"U.S. housing prices are headed for a double-dip decline that will hurt related equities which have already priced in a recovery in the sector, CIBC warns" in this article.
There are really two aspects to this article. The first is "equities that have already priced in a recovery" to which the reference is really focusing on stock market related activities. The point is clearly made that we currently have an artifically enhanced housing market that many have incorrectly taken as a sign of sustainable recovery.
The second has them, "calling for another decline in [home] prices of five to 10 per cent over the next two years."
On the whole, I think I have to agree with the prognosis. However, there are a couple of factors that really need to be considered. The most important of which is location. And I'm not referring to the location, location, location of the great home with a great view in the great neighborhood in a great school system sold by a great agent - no, wait, the #1 agent. (Aren't they all?) In this case, the major concern is where the economic strength lies that will retain or generate jobs. All areas are not equal. Some still have a year-plus of inventory while others are in a fight-for-your-life seller's market (and not simply because of the tax credit - but because the investors like what they see).

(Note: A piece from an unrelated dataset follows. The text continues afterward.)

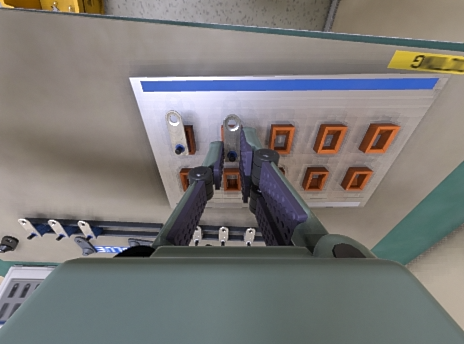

The second key point is interest rates. I'm sure I've written about this before, somewhere, and likely will again. But, if you have a long time horizon, then your decisions should be based more on interest rates than on price. For simple calculation purposes, a 1% increase in the interest rate equates to about a 10% decrease in price. Now, admittedly it is a bit of a guessing game, but, do you believe interest rates will go up more than 1% or that prices will decline by more than 10%?
Your mileage will vary... but in my area, I expect a minimal decrease, if any, in most price ranges. But I definitely expect a 1%-plus interest rate increase. In which case, my advice to my San Diego clients is to buy now before rates jump.